Hierarchical Inference and Closure Learning via Adaptive Surrogates for ODEs and PDEs

This paper proposes a hierarchical Bayesian framework that integrates adaptive surrogate models, such as Fourier Neural Operators and parametric PINNs, with ensemble MALA sampling to simultaneously infer individual system parameters and learn shared unknown dynamics via ML-based closure models for ODEs and PDEs.

Pengyu Zhang, Arnaud Vadeboncoeur, Alex Glyn-Davies, Mark Girolami

Published 2026-03-05
📖 5 min read🧠 Deep dive

Imagine you are a detective trying to solve a mystery, but you don't have the full picture. You have a bunch of similar crime scenes (physical systems), and you know the general rules of how the world works (the laws of physics), but you are missing two crucial pieces of the puzzle:

  1. The Specifics: Every crime scene has unique details (like the weight of a specific object or the initial speed of a car).
  2. The Missing Rule: There is a hidden, complicated law of nature that you don't know yet (like exactly how friction works in a specific type of engine).

This paper presents a clever new way for scientists and engineers to solve these mysteries simultaneously. They call it Hierarchical Inference and Closure Learning.

Here is a simple breakdown of how it works, using some creative analogies:

1. The "Classroom" Analogy (Hierarchical Inference)

Imagine a classroom of 20 students (the 20 different physical systems).

  • The Old Way: If you wanted to know how smart each student is, you would test them one by one, completely ignoring the others. If a student has bad test data (noise), you might get a wrong answer.
  • The New Way (Hierarchical): You realize these students are all in the same class. They share a common "population" intelligence. If Student A has messy data, you can look at Student B and Student C to help guess what Student A's true intelligence is.
  • The Result: By looking at the whole group together, you get a much more accurate estimate of each individual's specific traits, even if their personal data is a bit fuzzy.

2. The "Ghost in the Machine" (Closure Learning)

Now, imagine you know the equation for how a car moves, but you don't know exactly how the engine vibrates when it gets hot. That missing vibration rule is the "Closure."

  • Instead of trying to write a complex math formula for this vibration (which is hard), the researchers use a Neural Network (a type of AI).
  • Think of the Neural Network as a shape-shifting clay model. It starts as a lump of clay. As the researchers feed it data from the 20 students, the clay slowly molds itself into the exact shape of the missing vibration rule.
  • The AI learns this rule by trial and error, trying to make the math match the real-world observations.

3. The "Speeding Ticket" Problem (The Computational Bottleneck)

Here is the big problem: To figure out the missing rule and the specific details, the computer has to run the physics simulation millions of times.

  • The Analogy: Imagine you are trying to find the perfect recipe for a cake. Every time you change an ingredient, you have to bake the cake, wait 45 minutes for it to cool, taste it, and then write down the result. If you need to do this 10,000 times, you will never finish.
  • The Solution (Surrogates): The researchers build a Fast-Forward Simulator (a Surrogate Model).
    • Instead of baking the real cake (running the slow, expensive physics simulation), they use a Magic Crystal Ball (the Surrogate).
    • The Crystal Ball predicts what the cake will taste like in 0.01 seconds.
    • Crucially, they train this Crystal Ball while they are solving the mystery. It learns to mimic the real physics so well that it becomes a perfect stand-in, saving them years of computing time.

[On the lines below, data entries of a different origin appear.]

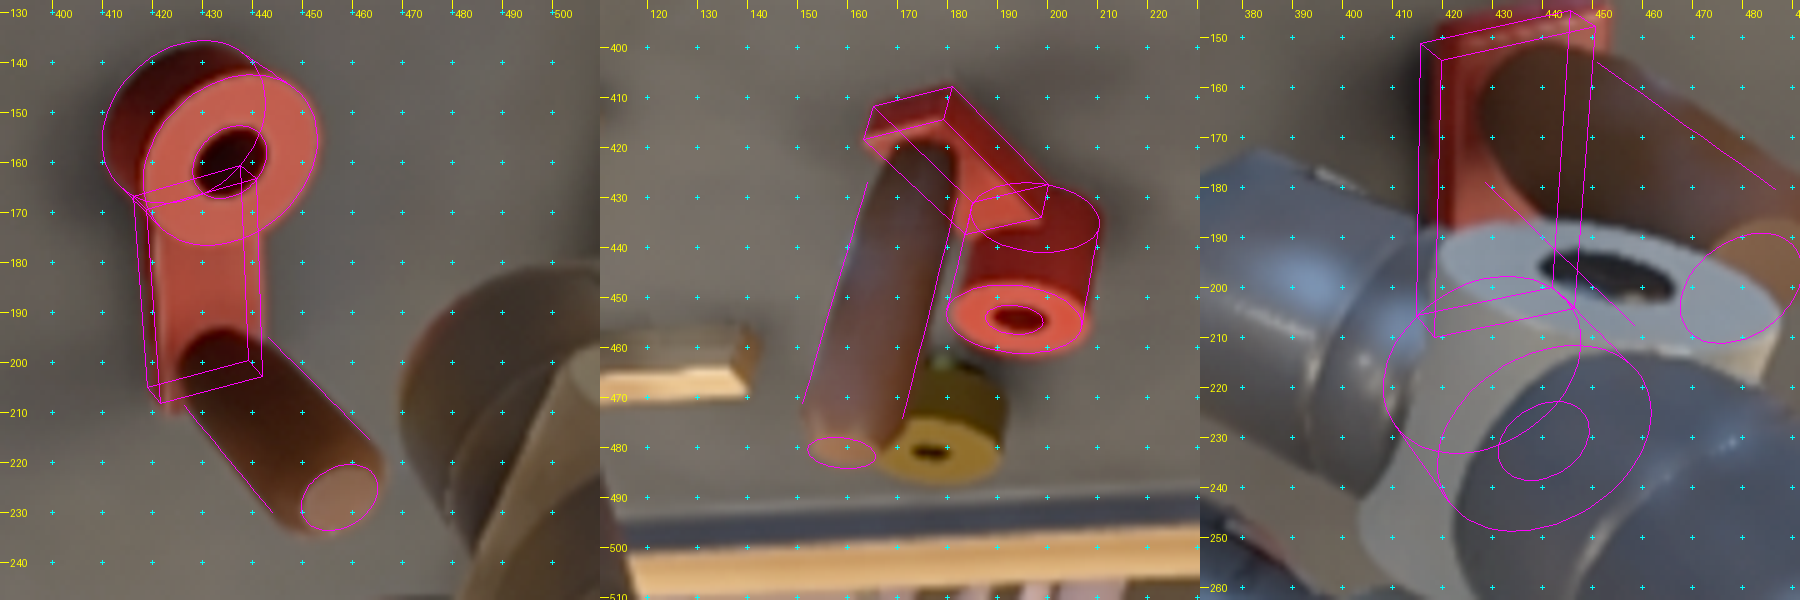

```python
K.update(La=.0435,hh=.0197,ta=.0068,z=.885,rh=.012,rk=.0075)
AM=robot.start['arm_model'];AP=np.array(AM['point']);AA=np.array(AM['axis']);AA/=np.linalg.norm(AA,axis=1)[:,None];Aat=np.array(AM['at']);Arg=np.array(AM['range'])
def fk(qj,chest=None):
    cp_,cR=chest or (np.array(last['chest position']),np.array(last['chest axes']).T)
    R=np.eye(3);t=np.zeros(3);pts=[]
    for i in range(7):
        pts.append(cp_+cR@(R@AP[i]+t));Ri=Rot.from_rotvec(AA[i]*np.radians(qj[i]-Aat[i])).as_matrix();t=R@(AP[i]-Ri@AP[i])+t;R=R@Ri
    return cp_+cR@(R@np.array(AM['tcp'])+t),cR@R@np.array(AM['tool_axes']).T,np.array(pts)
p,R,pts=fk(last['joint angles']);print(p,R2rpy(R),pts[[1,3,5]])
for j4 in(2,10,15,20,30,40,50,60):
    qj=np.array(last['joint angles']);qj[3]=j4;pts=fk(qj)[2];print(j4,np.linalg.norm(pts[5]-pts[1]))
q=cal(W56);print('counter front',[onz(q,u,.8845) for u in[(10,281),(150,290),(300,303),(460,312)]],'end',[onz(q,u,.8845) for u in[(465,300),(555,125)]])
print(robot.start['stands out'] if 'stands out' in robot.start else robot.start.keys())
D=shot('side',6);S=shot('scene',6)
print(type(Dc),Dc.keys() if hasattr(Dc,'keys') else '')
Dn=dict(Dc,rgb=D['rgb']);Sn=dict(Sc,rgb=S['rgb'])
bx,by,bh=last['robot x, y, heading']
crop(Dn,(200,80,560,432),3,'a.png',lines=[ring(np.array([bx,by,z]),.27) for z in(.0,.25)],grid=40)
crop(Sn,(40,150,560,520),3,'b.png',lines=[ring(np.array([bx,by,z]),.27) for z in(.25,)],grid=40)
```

4. The "Two-Level Dance" (Bilevel Optimization)

The whole process is a synchronized dance between two goals:

  1. The Detective's Goal: "I need to find the specific details of these 20 students." (This uses a method called MALA, which is like a smart random walk that explores all possibilities).
  2. The Teacher's Goal: "I need to teach the Crystal Ball to be a better predictor."

They do this in a loop:

  • The Detective takes a step to guess the details.
  • The Teacher uses that guess to train the Crystal Ball to be more accurate.
  • The Detective uses the new Crystal Ball to take a better step.
  • They keep dancing back and forth until they have solved the mystery and built a perfect Crystal Ball.

Why is this a big deal?

  • It handles the unknown: It doesn't just guess numbers; it learns entire missing laws of physics.
  • It handles the messy: It works even when the data is noisy or incomplete, by using the "classroom" effect to help each other out.
  • It's fast: By using the "Magic Crystal Ball" (Surrogate), it solves problems that would usually take weeks in just hours.

In summary: This paper gives scientists a super-tool to figure out the hidden rules of nature and the specific details of complex systems, even when they don't have perfect data, by letting a group of systems teach each other and using a fast AI assistant to speed up the math.